When the force applied by a user in the downward direction E to the first end 224 of the lever 220 is converted into a force in the forward direction C, the projections 128, 130, 132 can transfer this forward motion to a toy vehicle to propel the toy vehicle. Thus, the greater the force applied to the lever 220 (in direction E) results in the greater the velocity at which the toy vehicle is launched or propelled (in direction C). Furthermore, the toy vehicle launcher 100 allows for a toy vehicle to be launched or propelled from a stationary position or while the toy vehicle is in motion along the guide track 106.
One or more toy vehicles may be initially launched by the toy vehicle launcher 300. When the toy vehicle travels around the closed track 404 and completes a lap, the toy vehicle re-enters the toy vehicle launcher 300. The toy vehicle launcher 300 may then be actuated again to provide an additional boost to the toy vehicle. With recurring successful boosts, the toy vehicle is able to continuously perform multiple laps around the closed track 404. In the instance where the toy vehicle is not successfully boosted, the toy vehicle may consequently not have sufficient forward momentum to complete a full lap around the closed track 404.
Thus, a gameplay element is provided that requires a user to accurately time the actuation of the toy vehicle launcher 300 in order to successfully boost a moving toy vehicle. The user may try to see how many complete laps a toy vehicle can successfully travel around the closed track 404. The number of completed laps may be recorded with a lap counter (see, e.g., lap counter 124 in
Although the disclosed embodiments are illustrated and described herein as embodied in one or more specific examples, it is nevertheless not intended to be limited to the details shown, since various modifications and structural changes may be made therein without departing from the scope of the present embodiments and within the scope and range of equivalents of the claims.

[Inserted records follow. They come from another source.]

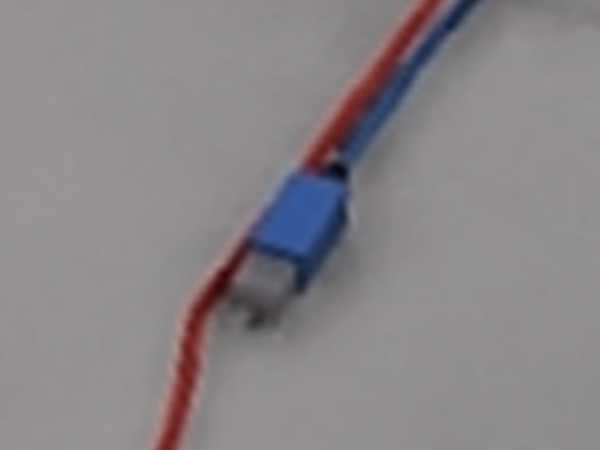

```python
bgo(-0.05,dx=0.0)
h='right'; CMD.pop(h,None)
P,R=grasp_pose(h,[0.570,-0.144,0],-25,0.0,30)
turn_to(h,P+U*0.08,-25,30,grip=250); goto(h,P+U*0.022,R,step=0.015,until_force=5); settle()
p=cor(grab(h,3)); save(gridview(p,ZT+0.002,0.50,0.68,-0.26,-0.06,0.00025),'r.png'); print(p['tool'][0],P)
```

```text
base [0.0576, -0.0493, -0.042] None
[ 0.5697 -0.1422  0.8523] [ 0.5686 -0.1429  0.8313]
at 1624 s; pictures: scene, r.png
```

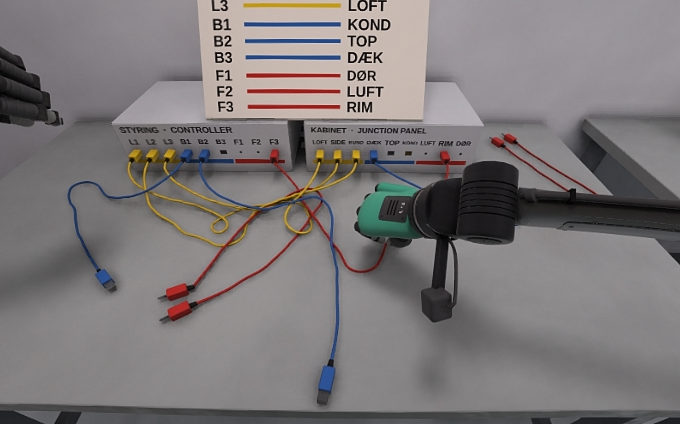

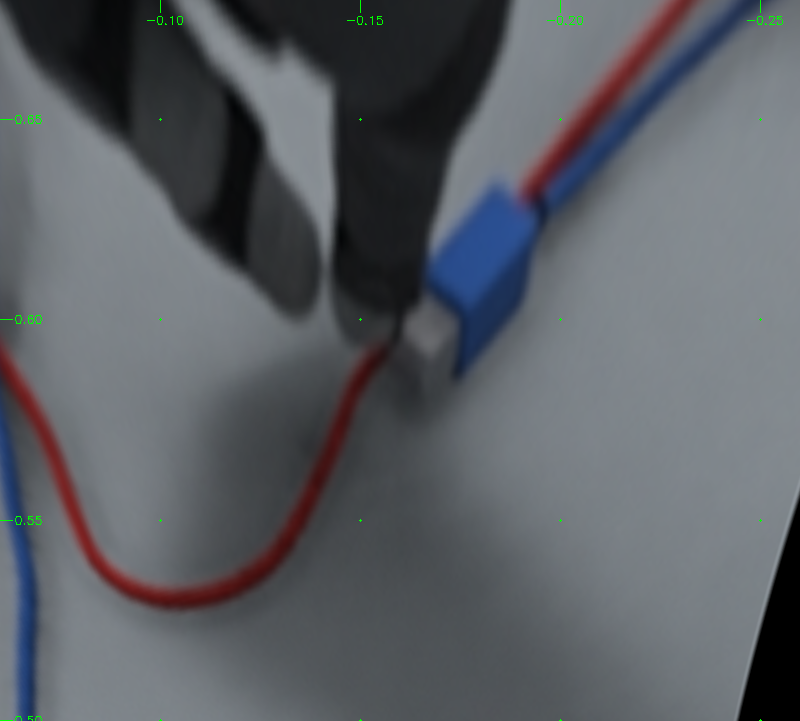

Moreover, it is to be understood that terms such as “left,” “right,” “top,” “bottom,” “front,” “rear,” “side,” “height,” “length,” “width,” “upper,” “lower,” “interior,” “exterior,” “inner,” “outer” and the like as may be used herein, merely describe points or portions of reference and do not limit the present embodiments to any particular orientation or configuration. Further, the term “exemplary” may be used herein to describe an example or illustration. Any embodiment described herein as exemplary is not to be construed as a preferred or advantageous embodiment, but rather as one example or illustration of a possible embodiment.
Finally, various features from one of the embodiments may be incorporated into another of the embodiments. Accordingly, it is appropriate that the appended claims be construed broadly and in a manner consistent with the scope of the disclosure as set forth in the following claims.